読み物

煎じ薬を中心とした「漢方薬局」の立場より~保険エキス製剤主流を憂える

漢方と最新治療―世論時報社
第22巻第2号(通巻第85号) 2013年5月15日号
「漢方と薬剤師の果たす役割」

煎じ薬を中心とした「漢方薬局」の立場より~保険エキス製剤主流を憂える
久能平安堂 久能 順

はじめに

一口に「漢方薬局」といっても、多様な業態があるためか、世間様の抱くイメージは定まらないようだ。これは、素人の方は勿論だが、医薬業関係者であっても正確には把握していないと思われる。 この度、ご縁を頂いて本誌に寄稿するにあたり、内容は一任とのこと。

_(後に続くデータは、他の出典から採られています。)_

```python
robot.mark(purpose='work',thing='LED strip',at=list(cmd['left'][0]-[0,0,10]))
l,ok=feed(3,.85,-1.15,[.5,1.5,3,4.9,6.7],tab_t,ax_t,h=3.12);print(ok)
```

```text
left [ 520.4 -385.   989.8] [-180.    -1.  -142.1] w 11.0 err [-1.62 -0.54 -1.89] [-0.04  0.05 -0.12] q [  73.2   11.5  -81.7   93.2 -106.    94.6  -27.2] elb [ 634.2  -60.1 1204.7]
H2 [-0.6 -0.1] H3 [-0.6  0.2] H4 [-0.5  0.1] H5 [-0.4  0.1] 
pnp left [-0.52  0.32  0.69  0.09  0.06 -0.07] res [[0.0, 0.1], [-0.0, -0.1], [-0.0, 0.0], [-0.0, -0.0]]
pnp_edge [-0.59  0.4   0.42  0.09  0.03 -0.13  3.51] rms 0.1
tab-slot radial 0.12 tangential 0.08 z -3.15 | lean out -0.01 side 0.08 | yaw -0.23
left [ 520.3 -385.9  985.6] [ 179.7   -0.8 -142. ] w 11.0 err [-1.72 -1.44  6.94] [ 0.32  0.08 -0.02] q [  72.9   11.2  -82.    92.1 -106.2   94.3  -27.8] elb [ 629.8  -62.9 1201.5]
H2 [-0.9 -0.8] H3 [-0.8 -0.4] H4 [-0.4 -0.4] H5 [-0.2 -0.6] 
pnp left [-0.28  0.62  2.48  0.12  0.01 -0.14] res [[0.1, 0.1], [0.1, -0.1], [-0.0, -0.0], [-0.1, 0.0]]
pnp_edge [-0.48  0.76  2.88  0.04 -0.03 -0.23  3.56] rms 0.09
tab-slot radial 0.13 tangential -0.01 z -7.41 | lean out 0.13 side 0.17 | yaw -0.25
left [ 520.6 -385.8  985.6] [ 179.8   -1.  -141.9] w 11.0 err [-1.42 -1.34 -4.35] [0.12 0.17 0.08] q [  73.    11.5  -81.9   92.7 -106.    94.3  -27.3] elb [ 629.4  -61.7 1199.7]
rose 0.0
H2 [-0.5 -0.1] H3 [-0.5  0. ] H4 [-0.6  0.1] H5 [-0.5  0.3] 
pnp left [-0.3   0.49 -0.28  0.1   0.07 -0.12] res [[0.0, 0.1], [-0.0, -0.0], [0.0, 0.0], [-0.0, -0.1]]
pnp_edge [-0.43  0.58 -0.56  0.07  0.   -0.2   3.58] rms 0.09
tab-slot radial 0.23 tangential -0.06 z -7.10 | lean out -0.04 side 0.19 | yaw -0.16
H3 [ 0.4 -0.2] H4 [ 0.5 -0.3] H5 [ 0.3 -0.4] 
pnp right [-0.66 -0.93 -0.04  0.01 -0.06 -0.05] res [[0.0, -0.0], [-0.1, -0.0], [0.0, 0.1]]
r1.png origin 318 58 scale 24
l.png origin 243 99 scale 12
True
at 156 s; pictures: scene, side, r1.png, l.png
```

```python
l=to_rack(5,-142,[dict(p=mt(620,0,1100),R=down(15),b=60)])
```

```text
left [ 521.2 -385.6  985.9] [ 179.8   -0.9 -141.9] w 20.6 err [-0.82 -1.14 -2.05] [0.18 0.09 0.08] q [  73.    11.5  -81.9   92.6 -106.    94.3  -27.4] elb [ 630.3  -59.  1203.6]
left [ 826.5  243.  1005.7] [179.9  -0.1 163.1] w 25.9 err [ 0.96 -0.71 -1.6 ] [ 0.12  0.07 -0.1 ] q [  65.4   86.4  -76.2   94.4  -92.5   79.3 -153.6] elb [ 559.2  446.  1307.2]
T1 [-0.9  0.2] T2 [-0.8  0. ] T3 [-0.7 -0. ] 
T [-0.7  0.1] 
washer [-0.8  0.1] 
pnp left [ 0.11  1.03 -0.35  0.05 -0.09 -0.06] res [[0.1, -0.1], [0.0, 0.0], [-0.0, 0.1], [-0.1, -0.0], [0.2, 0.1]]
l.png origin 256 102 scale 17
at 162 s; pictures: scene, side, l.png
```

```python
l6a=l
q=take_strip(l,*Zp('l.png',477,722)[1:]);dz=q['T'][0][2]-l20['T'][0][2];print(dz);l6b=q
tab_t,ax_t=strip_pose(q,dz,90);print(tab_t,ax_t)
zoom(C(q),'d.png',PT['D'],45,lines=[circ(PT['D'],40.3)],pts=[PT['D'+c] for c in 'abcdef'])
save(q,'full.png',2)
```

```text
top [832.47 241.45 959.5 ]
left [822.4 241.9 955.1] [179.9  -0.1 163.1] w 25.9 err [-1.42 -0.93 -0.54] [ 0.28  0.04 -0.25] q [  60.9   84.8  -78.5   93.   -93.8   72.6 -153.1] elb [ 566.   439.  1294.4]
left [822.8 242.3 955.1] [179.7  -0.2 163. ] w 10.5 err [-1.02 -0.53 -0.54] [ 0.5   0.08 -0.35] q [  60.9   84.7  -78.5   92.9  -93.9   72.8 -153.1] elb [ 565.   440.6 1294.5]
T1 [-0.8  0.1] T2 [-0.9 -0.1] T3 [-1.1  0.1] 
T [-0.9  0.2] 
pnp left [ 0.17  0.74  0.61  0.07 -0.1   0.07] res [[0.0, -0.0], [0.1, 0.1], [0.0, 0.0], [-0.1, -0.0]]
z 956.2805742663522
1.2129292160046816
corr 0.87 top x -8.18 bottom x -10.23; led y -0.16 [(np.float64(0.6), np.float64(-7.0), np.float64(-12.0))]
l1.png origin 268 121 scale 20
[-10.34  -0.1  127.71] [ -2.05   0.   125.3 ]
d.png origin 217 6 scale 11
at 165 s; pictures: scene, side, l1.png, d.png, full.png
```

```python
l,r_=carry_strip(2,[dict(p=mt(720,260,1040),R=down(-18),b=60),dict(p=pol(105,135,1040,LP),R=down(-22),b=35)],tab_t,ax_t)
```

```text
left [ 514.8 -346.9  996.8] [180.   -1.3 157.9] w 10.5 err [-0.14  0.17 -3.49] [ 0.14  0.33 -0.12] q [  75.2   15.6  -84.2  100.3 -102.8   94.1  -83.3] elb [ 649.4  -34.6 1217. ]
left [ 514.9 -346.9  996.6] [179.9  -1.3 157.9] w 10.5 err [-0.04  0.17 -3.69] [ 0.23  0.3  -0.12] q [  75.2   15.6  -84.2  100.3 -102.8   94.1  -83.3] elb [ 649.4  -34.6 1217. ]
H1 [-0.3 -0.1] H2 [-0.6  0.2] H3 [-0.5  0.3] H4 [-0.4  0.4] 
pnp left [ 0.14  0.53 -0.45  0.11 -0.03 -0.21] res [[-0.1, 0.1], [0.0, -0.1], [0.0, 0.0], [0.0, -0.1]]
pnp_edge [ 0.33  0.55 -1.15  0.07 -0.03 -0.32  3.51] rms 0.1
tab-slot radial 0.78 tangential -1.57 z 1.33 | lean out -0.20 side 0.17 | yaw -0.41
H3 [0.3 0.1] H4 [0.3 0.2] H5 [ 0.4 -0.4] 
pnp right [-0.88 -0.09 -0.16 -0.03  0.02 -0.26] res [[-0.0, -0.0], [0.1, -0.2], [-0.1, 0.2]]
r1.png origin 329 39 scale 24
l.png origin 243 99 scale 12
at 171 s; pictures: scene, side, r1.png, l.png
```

昔ながらの漢方薬局の立場から3点ほど、心にうつりゆくよしなし事を書き連ねてみたい。

当方、傷寒・金匱を中心とした日本漢方を専門にしている漢方専門薬局である。創業者である祖父は、浅田門下の石井就三先生に師事したと聞いている。筆者は、医療用漢方エキス剤メーカーT社と民間病院勤務の後、家業を継ぎ、一子相伝で3代目。薬局としては、日本橋本町で創業以来80年になる。

1.漢方薬局と薬局製剤について

昨今、薬局と言えば、医薬分業とは名ばかりの医師の下請けと揶揄される保険調剤薬局か、日用生活品の安売り競争をするドラッグストア位しか思い浮かばない方が多いようだ。しかし、医者とは別に、健康相談の担い手として街の薬局が機能していた時代があった。「相談薬局」という形態である。

漢方薬局は漢方の専門知識を有し、漢方独特の理論に則って漢方薬を専門に扱う相談薬局である。漢方専門薬局、漢方相談薬局とも称される。通常、店名にはカタカナより、それらしく「○○堂」などが好まれて使われている。しかし、その定義は明確なものがある訳ではなく、実際、その業態は中医学の普及により、製品化されている漢方製剤(中成薬)のみを販売する薬局や、女性をターゲットに美容やおしゃれ、癒しに力を入れているエステ、ブティック風薬局のほか、陰陽五行論、養生、東洋思想などを前面に押し出して現代医療と一線を画している薬局などかなり多様である。中には商売に徹している薬局もあるようで、サプリなどを抱き合わせたりして、1か月分の価格が数万円!などと、儲け主義のボッタクリ商売と囁かれる原因になっている。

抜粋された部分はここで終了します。